Урядник, услыхав купца, появился в дверях своей комнаты и, держась за косяки, обиженно сказал:

— У меня, господа, дело, примите к сведению: убийство в волости, надо допрос снимать… так… что… маленькую комнату мне. Покорнейше прошу…

У купца, когда он выпивал лишнее, голос становился пискливым, а временами срывался на низкие ноты. Исподлобья посматривая на урядника и теребя свою бороду, он задирчиво сказал:

— Бери-бери-бери!.. Получай на здоровье… свою комнату с периной… с двуспальной… Хе-хе! Нн-да-а! Ты человек козырный. А мы что? Мы людишки маленькие, тварь проезжающая разная. Докторишка какой-то да купчишка паршивый, соборный староста, например, с позволения сказать. Хе-хе… Эка невидаль!

— Что-с?

— Я тебе дам — что-с! — стукнул купец кулаком в стол и, грузно шевельнувшись, как куль шлепнулся на пол.

— Вот так раз… Хы… Сверзился… — бормотал он, барахтаясь меж столом и лавкой. — Господин доктор, врач! Эй, где ты? Подсоби-ка… А на Дуньку плюнь. Плюнь, не подходяще. Чи-и-стая… Солдатка-то, Дунька-то? Она те оплетет, как пить даст. Дур-рак!

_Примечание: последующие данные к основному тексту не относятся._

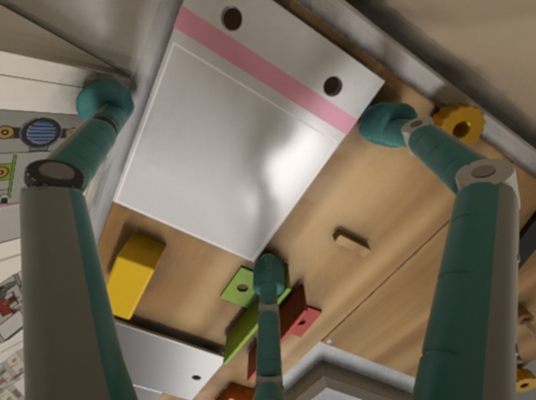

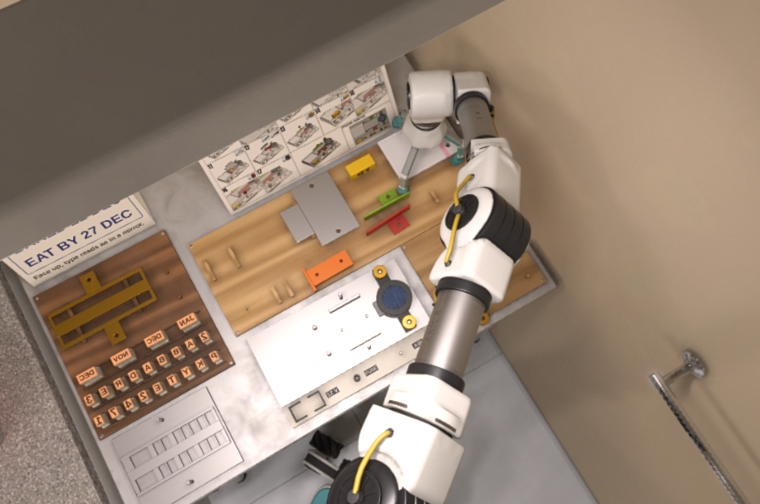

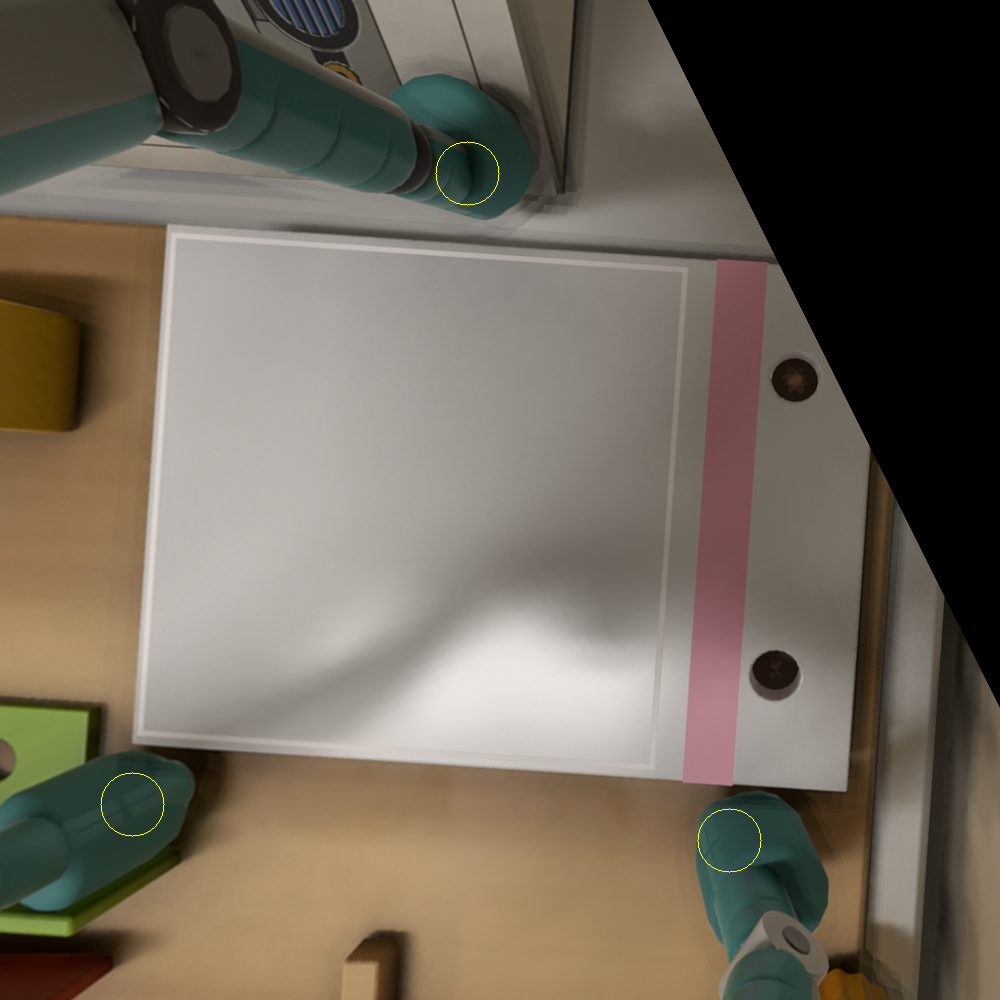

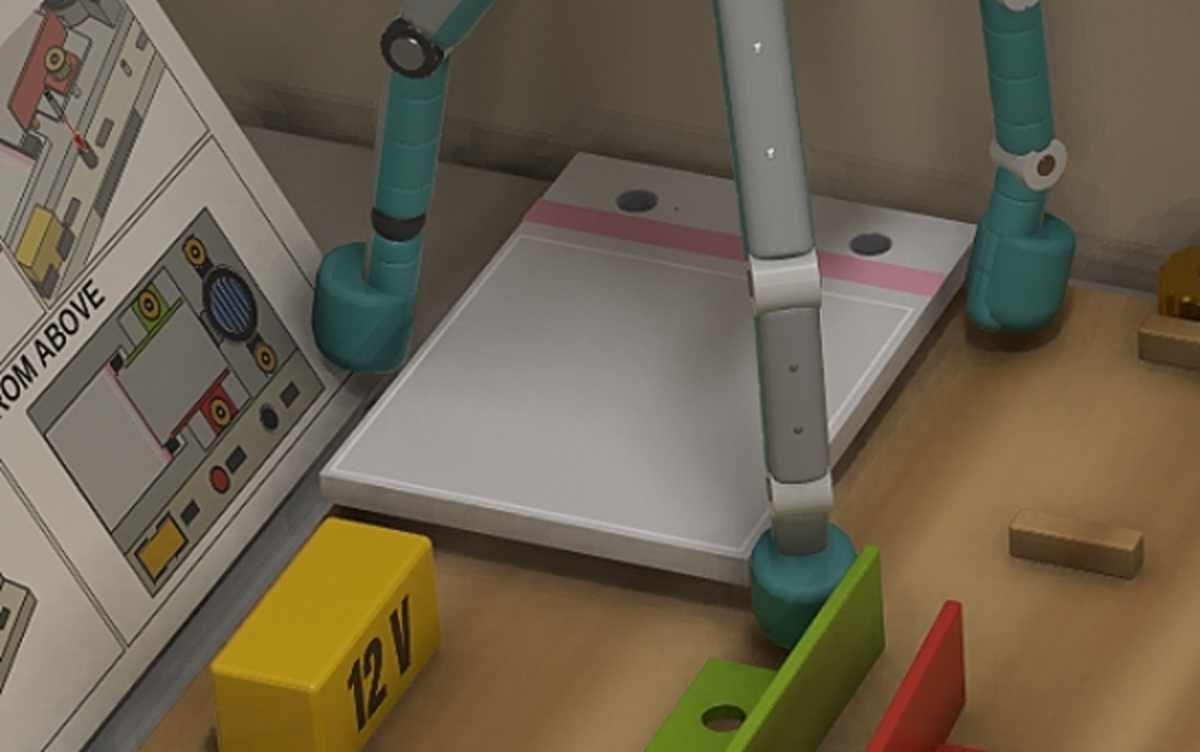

Урядник крякнул, свирепо взглянул на доктора и с треском захлопнул дверь.

Купец дополз до брошенного в угол постельника, а доктор забегал руки в карман — по комнате и, остановившись возле пластом лежащего купца, шипел:

— Я вам не дурак! Вы пьяны! О Дуне же прошу так не выражаться. Слышите? — и опять забегал.

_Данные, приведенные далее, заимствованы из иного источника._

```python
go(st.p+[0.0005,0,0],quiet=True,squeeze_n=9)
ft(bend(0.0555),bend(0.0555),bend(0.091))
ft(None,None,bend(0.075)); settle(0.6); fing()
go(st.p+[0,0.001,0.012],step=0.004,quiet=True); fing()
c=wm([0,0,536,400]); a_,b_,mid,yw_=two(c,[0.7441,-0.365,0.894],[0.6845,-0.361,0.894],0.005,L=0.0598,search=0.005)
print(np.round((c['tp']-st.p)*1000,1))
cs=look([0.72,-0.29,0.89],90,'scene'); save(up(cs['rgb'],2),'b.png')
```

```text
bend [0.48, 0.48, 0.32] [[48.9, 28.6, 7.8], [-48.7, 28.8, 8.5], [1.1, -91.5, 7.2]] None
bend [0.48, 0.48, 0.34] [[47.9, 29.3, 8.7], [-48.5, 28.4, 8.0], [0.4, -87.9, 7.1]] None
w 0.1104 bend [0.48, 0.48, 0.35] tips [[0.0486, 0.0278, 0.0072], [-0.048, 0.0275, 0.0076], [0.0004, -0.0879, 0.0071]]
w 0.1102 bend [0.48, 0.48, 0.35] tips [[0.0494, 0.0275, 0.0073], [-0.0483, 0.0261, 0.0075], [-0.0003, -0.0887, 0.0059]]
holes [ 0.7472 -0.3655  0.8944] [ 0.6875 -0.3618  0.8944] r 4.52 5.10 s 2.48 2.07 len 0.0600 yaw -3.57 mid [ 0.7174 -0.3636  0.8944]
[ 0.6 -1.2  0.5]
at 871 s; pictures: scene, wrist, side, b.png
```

А купец, приоткрыв один глаз, засыпая, мямлил:

— Дур-рак! Семь разов дурак.

V

Купец спал, задрав вверх бороду и посвистывая носом.

В переднем углу, на полке, стоял большой медный крест, два медных старинных складня и медная, в виде кадила, посуда для ладана. На гвоздике висели ременные лестовки-четки.

«Народ набожный, — подумал, рассматривая, доктор, и ему было приятно, что Дуня живет в такой строгой, религиозной семье. — Должно быть, кержаки».

По комнате то и дело проходили к уряднику и обратно какие-то фигуры не то мужиков, не то баб, — доктор не обращал внимания, — а из полуоткрытых дверей доносилось:

— Он к-э-эк его тарарахнет. Да кэк наддаст…

— Трезвый?

— Како тверезый! Кабы тверезый был, нешто саданул бы ножом в бок.

Затем слышался старческий кашель и глубокий вздох:

— Ох, грех-грех…

Доктор взглянул в зеркало и не узнал себя: лицо красное, возбужденное, а мускул над правым глазом подергивался, что бывало каждый раз, когда доктор волновался.